Удобна была для нас и территориальная близость гимназии. Серьезным препятствием служила высокая оплата за учение – 150 рублей в год в первых трех классах и 200 рублей в последующих. Плата в казенных учебных гимназиях была 60 руб. в год. Контингент учащихся гимназии состоял из детей хорошо оплачиваемых на службе интеллигентов или просто богатых культурных людей. Николай Арнольдович получал тогда зарплату 200 рублей в месяц и, чтобы оплатить годовое обучение Оли в четвертом классе, приходилось отдавать месячный оклад. А когда через два года в ту же гимназию поступила Нина, то мы за двух платили почти два месячных оклада. Кроме того, дети получали в гимназии горячие завтраки, очень хорошие, но дорогие. Девиз «все для детей» был у нас всегда решающим в вопросах их здоровья и образования. Кроме того неизменно шло обучение детей музыке и двум иностранным языкам. Оля была очень способна к музыке, преподаватели говорили о Консерватории. Я никогда не забуду, как хорошо звучала в ее исполнении «Лунная соната» Бетховена. Нина проявляла исключительную одаренность в изучении языков. В детстве, до революции она свободно говорила на двух иностранных языках. Английским она занималась после революции. Николай Арнольдович был недоволен, что все, что он зарабатывал, я тратила на детей. Ему хотелось, чтобы я была хорошо одета, имела хорошие вещи. «Посмотри кругом, – говорил он мне, – как у детей, когда они вырастают, мало развито чувство благодарности и как плохо они обычно относятся к родителям». Такие речи я часто слышала и от других людей. У меня всегда был один ответ: «Я своим детям дам все, что могу, и ничего не буду ждать в обмен».
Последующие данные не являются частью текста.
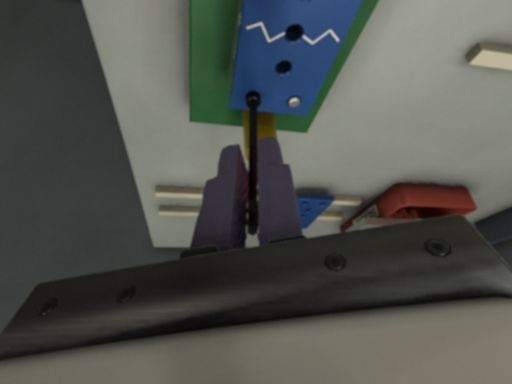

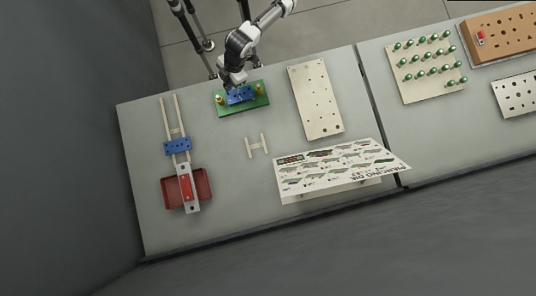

Этот период вспоминается мне как один из самых светлых в моей жизни. Созданная мною семья жила в атмосфере взаимного уважения и любви. Не помню, чтобы я когда-нибудь, рассердившись, повысила голос или произнесла бранное слово по отношению к детям или прислуге, не говоря уже о муже. К прислугам у меня было особое отношение. Я считала их членами семьи, и моя забота распространялась на всю их жизнь. Нечего говорить о питании – они имели все наравне с нами. В моем хозяйстве всего было вдоволь, ничто не запиралось и не контролировалось. Но был период, когда Ядвига плохо себя чувствовала, недомогала. Я устроила ей дополнительное питание – бутылку молока в день. Также внимательна я была и к няне. Ревнивой Фране казалось, что дети любят веселую, молодую Ядвягу больше, чем ее. Она приходила ко мне ябедничать: «Ядвига утром мажет себе булку маслом», – докладывала она. «Очень хорошо, а почему же вы не мажете, масло покупается для всех». Я смеялась в душе, дело было в том, что сама няня не любила масла. Другой раз она высказала недовольство, что Ядвига угощает своих гостей вареньем. Я опять ответила, что «пускай угощает, варенья у нас много, на всех хватит».